Having spent almost 30 years in prison after his death sentence for the Communist Party leader’s murder was commuted, Mr Walus was greeted by several Polish extremists, including one of the leaders of the far-right Confederation alliance, whose international liaison officer recently spoke at the conference of the similarly extreme Homeland Party in Britain.
Mr Walus conspired with South African Conservative Party MP Clive Derby-Lewis to assassinate Hani as the ANC was about to come to power under Nelson Mandela, after the overthrow of the racist apartheid regime.
The killers hoped that the murder of the inspirational Hani would trigger civil war in South Africa.
Derby-Lewis, who died in 2016 a year after being released from prison, was a friend of Gregory Lauder-Frost, who now organises the extremist organisation Traditional Britain Group.
Mr Lauder-Frost had no connection with the plot to murder Hani, as by that time he was already serving a prison sentence in Britain for fraud against his employer, Riverside Health Authority, from whom he embezzled £100,000.
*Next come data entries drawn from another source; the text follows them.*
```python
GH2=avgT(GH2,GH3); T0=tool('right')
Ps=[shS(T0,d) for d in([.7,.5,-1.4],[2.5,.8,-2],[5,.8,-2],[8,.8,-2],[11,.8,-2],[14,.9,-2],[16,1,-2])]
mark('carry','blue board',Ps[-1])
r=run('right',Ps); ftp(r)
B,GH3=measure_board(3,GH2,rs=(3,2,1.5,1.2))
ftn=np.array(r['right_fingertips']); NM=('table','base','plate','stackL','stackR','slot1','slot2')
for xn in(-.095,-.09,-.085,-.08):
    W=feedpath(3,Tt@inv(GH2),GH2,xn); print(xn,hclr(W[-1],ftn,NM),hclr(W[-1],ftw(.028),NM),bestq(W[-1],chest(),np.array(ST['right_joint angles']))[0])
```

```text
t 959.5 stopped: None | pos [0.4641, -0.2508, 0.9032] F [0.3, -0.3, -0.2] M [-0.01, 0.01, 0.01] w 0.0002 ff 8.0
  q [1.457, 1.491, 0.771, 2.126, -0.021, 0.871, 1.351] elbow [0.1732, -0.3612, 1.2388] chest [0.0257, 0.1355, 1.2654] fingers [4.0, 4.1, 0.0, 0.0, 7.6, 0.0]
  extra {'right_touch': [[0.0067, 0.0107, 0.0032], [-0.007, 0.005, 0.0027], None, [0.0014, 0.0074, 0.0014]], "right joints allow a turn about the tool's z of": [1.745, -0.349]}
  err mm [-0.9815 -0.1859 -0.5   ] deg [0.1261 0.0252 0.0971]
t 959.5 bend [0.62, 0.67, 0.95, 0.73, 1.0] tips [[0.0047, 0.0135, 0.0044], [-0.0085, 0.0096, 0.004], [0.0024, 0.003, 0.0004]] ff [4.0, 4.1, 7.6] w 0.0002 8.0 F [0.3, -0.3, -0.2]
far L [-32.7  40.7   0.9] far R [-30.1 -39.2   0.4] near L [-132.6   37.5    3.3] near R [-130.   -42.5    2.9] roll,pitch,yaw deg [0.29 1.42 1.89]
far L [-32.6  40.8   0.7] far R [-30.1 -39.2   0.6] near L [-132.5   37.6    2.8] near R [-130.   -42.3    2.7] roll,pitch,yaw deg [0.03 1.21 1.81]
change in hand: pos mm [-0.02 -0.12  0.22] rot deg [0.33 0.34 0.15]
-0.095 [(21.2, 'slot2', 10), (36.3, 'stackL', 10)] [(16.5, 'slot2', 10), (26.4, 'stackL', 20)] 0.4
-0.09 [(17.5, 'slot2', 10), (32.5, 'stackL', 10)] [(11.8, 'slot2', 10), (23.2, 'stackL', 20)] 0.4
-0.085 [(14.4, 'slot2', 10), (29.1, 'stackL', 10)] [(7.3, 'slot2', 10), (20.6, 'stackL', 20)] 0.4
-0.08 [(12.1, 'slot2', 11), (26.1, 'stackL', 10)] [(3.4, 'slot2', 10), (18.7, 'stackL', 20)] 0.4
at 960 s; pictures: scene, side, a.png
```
But one fascist with close British connections was deeply implicated in the assassination. Arthur Kemp, a journalist and informant for the South African security service, provided a dossier containing details of Hani’s home to Derby-Lewis, used by he and Mr Walus to plan the murder.
Hani’s widow, Limpho Hani, objected to Mr Walus’s release from prison on Friday, saying she only knew of plans to release him a day before he was set free.
South African minister in the presidency Khumbudzo Ntshavheni said the decision wasn’t one the government had made, but they were adhering to the decision made by the Constitutional Court.